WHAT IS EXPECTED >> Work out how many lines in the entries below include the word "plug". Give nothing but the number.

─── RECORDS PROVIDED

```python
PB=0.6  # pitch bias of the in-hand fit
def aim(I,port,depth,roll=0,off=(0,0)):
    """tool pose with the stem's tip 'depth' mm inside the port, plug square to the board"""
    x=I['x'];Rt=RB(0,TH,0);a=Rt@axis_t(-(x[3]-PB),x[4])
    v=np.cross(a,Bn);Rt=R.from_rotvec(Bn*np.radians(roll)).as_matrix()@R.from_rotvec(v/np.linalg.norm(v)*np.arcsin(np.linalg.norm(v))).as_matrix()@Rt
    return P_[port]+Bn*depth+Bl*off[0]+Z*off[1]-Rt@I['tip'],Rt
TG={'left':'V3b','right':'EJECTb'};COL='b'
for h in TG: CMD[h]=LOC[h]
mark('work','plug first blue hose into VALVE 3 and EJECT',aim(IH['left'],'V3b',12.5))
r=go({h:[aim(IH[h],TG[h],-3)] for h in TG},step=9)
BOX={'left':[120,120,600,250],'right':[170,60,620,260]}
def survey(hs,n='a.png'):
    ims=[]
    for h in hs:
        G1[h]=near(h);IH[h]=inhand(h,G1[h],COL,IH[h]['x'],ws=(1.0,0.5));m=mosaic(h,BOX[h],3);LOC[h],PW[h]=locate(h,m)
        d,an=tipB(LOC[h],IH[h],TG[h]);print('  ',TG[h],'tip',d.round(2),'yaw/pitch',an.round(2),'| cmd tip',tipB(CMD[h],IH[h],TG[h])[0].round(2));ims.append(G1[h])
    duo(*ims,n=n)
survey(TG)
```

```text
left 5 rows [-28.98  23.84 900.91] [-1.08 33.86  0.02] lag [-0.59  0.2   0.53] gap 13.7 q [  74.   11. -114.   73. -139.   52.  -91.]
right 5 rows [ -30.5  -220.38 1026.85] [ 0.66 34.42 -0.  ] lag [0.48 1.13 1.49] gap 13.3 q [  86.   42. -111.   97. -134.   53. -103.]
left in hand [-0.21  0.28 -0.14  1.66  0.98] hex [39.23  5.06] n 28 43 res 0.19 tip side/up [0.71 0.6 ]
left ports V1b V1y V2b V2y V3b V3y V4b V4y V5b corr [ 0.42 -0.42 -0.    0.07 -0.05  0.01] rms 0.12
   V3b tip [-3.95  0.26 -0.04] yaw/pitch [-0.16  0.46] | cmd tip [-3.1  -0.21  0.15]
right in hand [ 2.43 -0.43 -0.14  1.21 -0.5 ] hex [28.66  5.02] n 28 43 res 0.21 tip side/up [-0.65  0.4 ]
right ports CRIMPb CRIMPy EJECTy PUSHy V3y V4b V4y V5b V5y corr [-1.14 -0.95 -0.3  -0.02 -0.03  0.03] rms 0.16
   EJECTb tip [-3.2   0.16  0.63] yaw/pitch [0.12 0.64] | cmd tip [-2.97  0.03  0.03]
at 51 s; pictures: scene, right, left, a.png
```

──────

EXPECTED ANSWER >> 2